The direct consumers of udev are the maintainers of the udev packages in the various distros; the breakage of user systems lies on how the maintainers approach the upgrade, here the maintainer is given two sane options for the default. One is to automatically do an appropriate upgrade the consumers to the new naming, the other is to keep the old naming in place. The way breakage can be introduced here is to do an inappropriate upgrade without fixing up the network tools to use the new interface name, leading to breakage. Many maintainers will pick a sane default, because they don't want to break the user's install; the only way for a potential breakage to directly affect the user is if the user uses udev straight from upstream or chooses to override the maintainer's default without considering what that override accomplishes.

Granted, the locations of the files is a bit harder for a maintainer to account for; as not changing them involves patching and sometimes less support, sometimes other packages expect things to be in specific places too.
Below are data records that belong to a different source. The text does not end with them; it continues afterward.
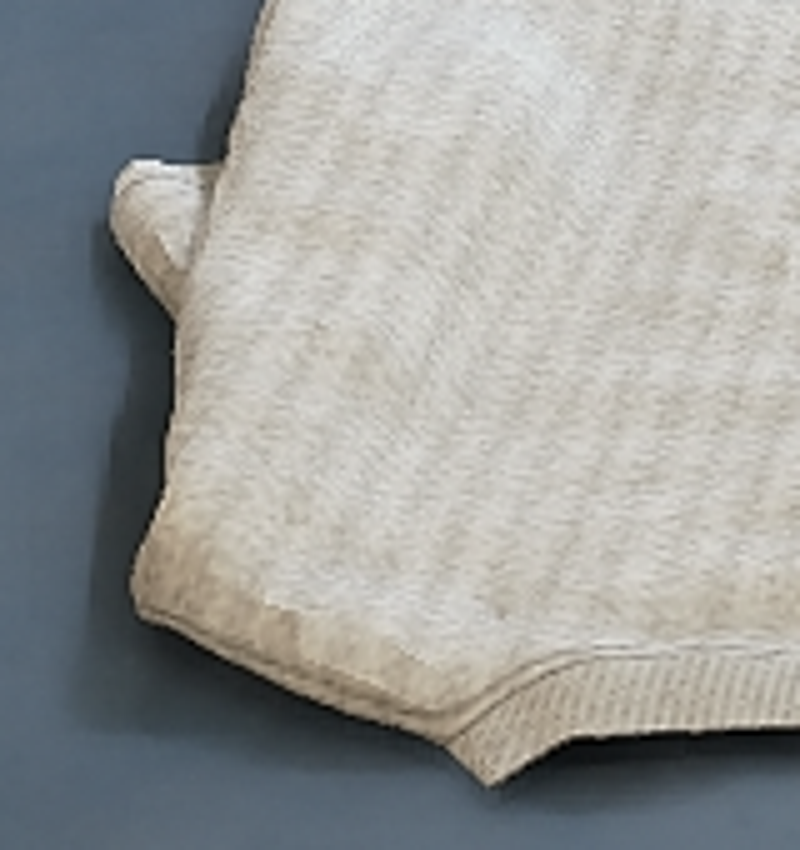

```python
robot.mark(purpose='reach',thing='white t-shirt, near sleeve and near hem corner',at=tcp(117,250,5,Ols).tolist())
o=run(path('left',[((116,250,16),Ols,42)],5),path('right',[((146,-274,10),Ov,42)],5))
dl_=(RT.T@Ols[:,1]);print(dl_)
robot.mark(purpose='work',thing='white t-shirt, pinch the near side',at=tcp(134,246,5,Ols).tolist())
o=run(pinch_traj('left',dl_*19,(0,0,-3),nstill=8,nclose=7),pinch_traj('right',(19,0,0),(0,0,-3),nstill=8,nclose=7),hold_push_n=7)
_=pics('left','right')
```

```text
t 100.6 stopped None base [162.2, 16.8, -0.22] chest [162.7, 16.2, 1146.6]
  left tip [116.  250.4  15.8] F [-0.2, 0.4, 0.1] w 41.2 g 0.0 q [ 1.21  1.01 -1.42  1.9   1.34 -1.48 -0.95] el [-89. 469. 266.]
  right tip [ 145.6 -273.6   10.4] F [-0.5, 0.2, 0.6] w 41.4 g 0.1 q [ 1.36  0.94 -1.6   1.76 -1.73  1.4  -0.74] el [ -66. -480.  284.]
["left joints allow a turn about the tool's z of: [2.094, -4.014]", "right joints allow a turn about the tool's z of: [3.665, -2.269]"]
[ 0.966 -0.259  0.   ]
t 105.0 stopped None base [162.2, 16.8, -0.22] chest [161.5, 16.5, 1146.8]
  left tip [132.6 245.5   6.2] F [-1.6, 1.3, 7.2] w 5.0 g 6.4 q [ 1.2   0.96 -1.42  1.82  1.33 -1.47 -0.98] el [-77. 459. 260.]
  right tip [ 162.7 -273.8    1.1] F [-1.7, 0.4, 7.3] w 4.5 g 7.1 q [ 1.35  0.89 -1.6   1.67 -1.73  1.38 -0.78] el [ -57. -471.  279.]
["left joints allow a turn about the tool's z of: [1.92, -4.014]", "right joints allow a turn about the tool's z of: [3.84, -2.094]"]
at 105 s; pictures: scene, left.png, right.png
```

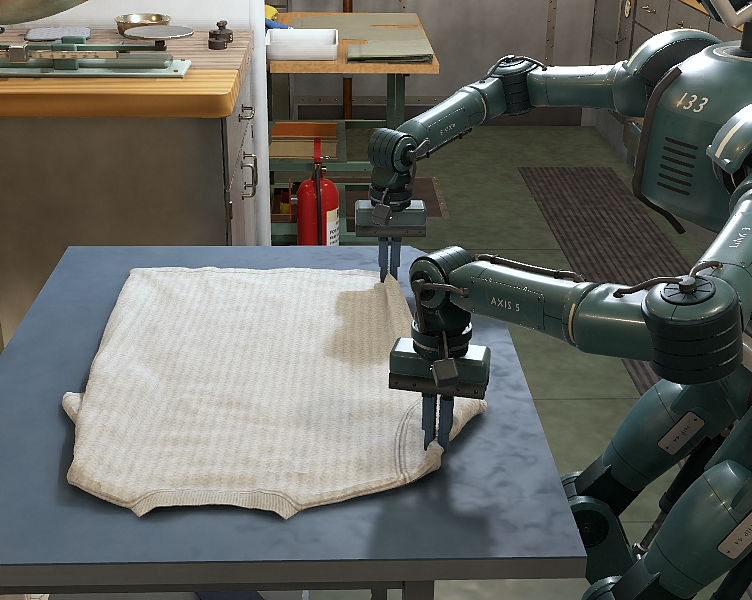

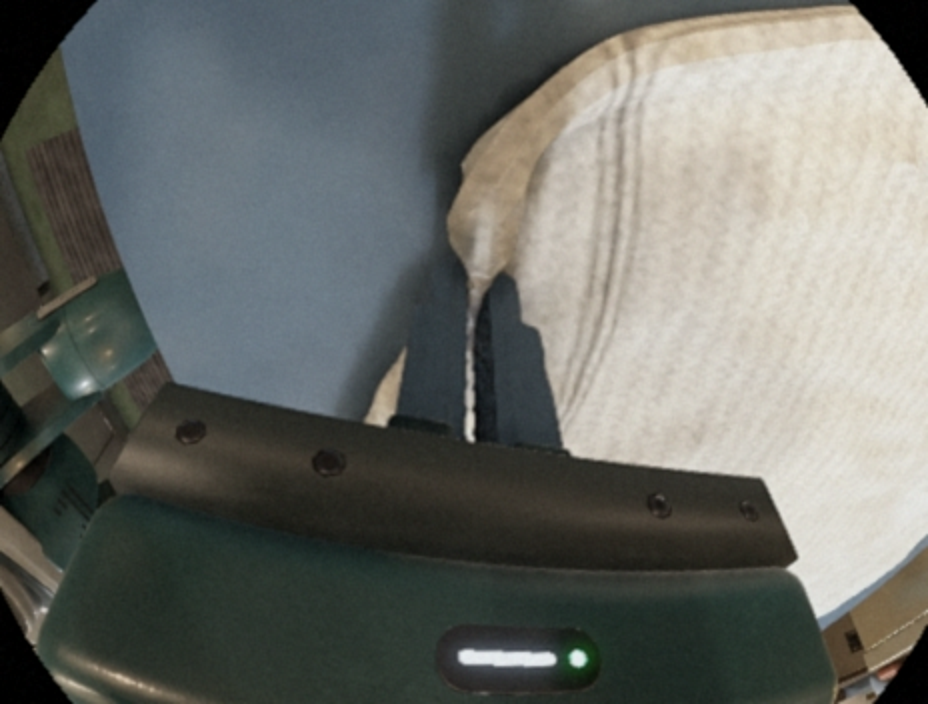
However, changing those locations rarely leads to breakage; it mostly does when they are moved between / <--> /usr on systems that have these on different partitions. (Note: I however haven't looked at the details of the news item for the last upgrade of this week; given that I still need to go through that, feel free to explain how it can break)

broken_chaos wrote:
If only upstream and the ebuild would attempt to not rock the boat so much. Looks like I'll have to exclusively use eudev if I want any hope of consistent configuration and installed file locations, while not losing things like bluetooth entirely.


For upgrading users the ebuild had a file in place on your system, which you needed to explicitly remove to obtain the new naming; without preparation at all, I wasn't affected by the udev upgrade and had the old naming continue for a quite long while. Weeks to months later whilst updating my system further I decided to make the switch by removing the file after hearing about it so much; besides that, to make sure to follow new standards to prepare for the moment they would eventually drop the old naming...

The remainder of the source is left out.